Из кармана он медленно извлек некий список, сел и принялся изучать его, пока жена не бросила на него вопросительный взгляд.
– Когда мне было десять лет, – сказал он, – у меня вышла размолвка с мамой, уже не помню из-за чего. Нам предстояло вместе сходить в центр города, но я вырвался вперед, как будто обо всем забыл. Мама семенила следом, звала меня почти всю дорогу до центра. Я находился в ста ярдах впереди нее и притворялся, что не слышу, хотя прекрасно слышал. Но я не обернулся и не замедлил шаг. Я смотрел строго перед собой. Но не было такого дня в году, когда бы я не вспомнил, как тоскливо звучал ее голос у меня за спиной: в тот день мое поведение причинило ей немалые страдания.
Жена вздохнула.
– Зачем составлять перечни таких вещей? Ты делаешь себе больно.
– Я всего лишь выношу на свет божий то, что всегда томилось во мне, – сказал он. – Это пункт первый. Пункт второй.
Он похлопал по листку.
– Жила-была милая пожилая дама, по имени Орин, у которой был смышленый пудель; и они на пару развлекали меня разными номерами и волшебными фокусами. Она страдала от астмы. Она угощала меня печеньем и балагурила со мной, когда я был весьма угловатым четырнадцатилетним подростком и у меня почти не было друзей. Когда мне минуло восемнадцать, можно сказать, уже довольно поздно, на меня вдруг нахлынули чувства и я осознал свою любовь и признательность к ней и дал себе слово написать ей однажды: «Благодарю Вас за доброту, проявленную ко мне, когда все остальные не очень-то стремились обращаться со мной по-человечески». Но я так и не собрался ей написать. И вот когда мне было уже двадцать, я оказался в том самом квартале и вспомнил о ней, о собачке и о фокусах. И я пришел на ту же улицу, на которой мальчишкой звонил в ее дверь.

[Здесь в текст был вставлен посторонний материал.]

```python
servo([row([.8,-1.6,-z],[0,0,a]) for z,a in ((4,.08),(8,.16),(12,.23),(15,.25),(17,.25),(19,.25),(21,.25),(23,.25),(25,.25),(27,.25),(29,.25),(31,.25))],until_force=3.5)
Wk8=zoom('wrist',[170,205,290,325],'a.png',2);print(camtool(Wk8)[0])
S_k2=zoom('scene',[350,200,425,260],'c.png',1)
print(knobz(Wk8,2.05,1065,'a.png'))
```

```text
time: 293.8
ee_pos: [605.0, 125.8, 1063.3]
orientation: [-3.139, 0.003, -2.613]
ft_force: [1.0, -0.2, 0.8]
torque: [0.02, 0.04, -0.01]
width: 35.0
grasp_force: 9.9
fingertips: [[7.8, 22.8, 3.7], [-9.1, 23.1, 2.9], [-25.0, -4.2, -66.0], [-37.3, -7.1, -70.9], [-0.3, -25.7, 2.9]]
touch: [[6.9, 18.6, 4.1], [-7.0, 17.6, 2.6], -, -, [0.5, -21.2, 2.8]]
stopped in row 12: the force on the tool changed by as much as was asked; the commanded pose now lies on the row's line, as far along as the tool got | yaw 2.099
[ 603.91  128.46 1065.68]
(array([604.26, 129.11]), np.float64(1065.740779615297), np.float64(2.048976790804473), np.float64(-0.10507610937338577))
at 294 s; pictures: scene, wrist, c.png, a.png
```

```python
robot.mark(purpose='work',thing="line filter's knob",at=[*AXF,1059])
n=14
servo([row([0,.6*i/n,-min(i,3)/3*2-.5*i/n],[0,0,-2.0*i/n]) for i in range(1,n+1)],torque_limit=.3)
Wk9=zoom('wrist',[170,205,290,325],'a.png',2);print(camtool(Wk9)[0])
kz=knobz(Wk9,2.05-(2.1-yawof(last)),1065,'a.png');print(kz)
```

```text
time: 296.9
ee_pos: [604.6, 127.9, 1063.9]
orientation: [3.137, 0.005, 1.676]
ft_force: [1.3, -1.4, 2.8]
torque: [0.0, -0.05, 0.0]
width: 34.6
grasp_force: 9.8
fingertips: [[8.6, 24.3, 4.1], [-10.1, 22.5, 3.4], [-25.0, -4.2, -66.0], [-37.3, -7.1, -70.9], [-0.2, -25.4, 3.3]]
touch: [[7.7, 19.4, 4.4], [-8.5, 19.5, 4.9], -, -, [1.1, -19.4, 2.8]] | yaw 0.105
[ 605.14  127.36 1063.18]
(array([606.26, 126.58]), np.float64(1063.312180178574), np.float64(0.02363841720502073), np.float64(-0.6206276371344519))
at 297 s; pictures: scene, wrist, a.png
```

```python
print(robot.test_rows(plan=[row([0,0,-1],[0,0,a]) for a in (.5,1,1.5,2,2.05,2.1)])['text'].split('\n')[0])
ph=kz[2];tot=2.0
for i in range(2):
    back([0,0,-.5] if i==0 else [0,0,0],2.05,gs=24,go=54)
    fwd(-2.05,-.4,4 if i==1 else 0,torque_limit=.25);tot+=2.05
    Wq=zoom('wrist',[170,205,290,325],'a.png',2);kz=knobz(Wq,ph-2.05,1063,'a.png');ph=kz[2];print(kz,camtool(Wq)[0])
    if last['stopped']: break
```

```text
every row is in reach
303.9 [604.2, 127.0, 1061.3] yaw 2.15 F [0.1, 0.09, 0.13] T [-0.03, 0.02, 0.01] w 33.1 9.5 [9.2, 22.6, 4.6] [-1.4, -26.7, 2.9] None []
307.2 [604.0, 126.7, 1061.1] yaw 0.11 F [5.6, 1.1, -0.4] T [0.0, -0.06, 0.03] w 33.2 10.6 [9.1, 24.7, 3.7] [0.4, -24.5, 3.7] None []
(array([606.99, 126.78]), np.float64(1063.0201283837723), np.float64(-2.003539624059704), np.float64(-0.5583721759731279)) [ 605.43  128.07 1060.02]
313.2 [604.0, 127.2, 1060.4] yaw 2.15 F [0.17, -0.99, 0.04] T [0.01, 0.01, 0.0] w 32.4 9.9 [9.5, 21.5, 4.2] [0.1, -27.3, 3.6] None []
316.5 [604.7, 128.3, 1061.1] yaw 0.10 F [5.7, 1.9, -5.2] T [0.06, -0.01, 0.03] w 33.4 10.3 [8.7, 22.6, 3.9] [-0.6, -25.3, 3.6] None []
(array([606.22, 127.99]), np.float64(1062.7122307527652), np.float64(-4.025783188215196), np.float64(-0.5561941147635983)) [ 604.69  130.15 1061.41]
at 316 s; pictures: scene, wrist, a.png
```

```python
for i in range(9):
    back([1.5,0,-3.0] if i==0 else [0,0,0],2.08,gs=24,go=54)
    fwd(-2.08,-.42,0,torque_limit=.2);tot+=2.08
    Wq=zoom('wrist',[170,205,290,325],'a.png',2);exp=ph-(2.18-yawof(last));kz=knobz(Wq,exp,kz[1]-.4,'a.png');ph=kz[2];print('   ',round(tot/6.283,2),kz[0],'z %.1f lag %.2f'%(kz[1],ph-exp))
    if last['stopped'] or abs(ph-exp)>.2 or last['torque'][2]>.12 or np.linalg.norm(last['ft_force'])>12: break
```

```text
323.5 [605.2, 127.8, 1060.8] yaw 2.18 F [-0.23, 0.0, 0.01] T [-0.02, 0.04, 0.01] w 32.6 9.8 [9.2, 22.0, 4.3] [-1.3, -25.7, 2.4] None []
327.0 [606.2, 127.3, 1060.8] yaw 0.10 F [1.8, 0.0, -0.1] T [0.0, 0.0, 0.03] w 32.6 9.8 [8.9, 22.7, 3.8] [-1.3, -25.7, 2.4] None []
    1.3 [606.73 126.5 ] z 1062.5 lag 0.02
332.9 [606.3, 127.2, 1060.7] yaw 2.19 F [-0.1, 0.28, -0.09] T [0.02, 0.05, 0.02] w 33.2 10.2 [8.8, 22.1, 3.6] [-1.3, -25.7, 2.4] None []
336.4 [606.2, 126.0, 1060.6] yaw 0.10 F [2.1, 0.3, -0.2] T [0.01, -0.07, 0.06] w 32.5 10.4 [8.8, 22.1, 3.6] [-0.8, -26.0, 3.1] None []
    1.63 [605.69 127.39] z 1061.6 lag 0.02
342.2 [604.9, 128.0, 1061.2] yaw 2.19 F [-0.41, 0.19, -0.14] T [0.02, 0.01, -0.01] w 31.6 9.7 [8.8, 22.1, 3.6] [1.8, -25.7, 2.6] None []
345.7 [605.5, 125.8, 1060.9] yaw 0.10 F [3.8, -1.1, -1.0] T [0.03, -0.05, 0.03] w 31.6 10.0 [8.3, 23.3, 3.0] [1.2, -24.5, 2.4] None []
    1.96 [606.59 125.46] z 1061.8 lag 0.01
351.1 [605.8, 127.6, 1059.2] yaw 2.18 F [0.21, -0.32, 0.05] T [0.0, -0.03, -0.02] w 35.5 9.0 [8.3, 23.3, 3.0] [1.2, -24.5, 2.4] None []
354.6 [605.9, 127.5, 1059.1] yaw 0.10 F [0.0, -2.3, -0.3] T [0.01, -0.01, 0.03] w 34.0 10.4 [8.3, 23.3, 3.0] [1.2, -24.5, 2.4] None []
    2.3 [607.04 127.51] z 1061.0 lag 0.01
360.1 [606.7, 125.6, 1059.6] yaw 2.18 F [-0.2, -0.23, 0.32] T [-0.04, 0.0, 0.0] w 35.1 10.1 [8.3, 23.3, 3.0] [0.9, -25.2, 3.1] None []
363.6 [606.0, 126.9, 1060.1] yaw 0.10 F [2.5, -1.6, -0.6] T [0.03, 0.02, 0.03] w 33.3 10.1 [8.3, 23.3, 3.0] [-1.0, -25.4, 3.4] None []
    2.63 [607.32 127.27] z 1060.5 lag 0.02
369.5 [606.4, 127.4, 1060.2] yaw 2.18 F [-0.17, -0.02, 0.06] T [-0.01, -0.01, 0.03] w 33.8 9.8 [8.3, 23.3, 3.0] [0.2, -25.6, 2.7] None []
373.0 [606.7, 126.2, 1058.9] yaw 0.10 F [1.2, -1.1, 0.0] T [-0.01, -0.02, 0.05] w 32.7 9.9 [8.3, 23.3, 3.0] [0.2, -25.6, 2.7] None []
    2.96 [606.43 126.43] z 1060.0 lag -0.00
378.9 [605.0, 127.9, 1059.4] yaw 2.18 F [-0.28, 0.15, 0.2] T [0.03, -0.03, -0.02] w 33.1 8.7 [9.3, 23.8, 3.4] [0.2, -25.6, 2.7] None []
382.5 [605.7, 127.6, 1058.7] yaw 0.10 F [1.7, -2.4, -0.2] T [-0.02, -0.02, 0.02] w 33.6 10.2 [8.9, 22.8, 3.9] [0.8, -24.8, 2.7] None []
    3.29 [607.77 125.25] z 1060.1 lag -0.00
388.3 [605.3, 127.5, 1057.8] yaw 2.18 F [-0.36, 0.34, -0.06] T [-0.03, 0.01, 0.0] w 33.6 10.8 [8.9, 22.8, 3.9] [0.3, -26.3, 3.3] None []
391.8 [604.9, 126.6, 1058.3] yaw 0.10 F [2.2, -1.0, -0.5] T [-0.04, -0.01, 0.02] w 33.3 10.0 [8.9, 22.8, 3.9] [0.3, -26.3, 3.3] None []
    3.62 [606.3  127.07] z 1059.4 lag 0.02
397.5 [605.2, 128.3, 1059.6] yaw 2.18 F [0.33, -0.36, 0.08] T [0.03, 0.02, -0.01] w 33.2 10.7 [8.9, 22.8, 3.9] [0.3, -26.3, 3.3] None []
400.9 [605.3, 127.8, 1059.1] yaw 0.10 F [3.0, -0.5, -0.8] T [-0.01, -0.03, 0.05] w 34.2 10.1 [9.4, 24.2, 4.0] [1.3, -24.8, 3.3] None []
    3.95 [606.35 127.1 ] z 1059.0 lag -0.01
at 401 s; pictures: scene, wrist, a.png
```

Но как ты уже догадалась, я опоздал. Она умерла и была похоронена за шесть месяцев до этого. Мне не хватило самой малости. И вместе с тем – так много. Этот вечер был одним из самых грустных в моей жизни. Каждый год я пытаюсь придумать, как отблагодарить ее, но тщетно. Мне кажется, опоздание – в некотором роде более тяжкий грех, чем убийство.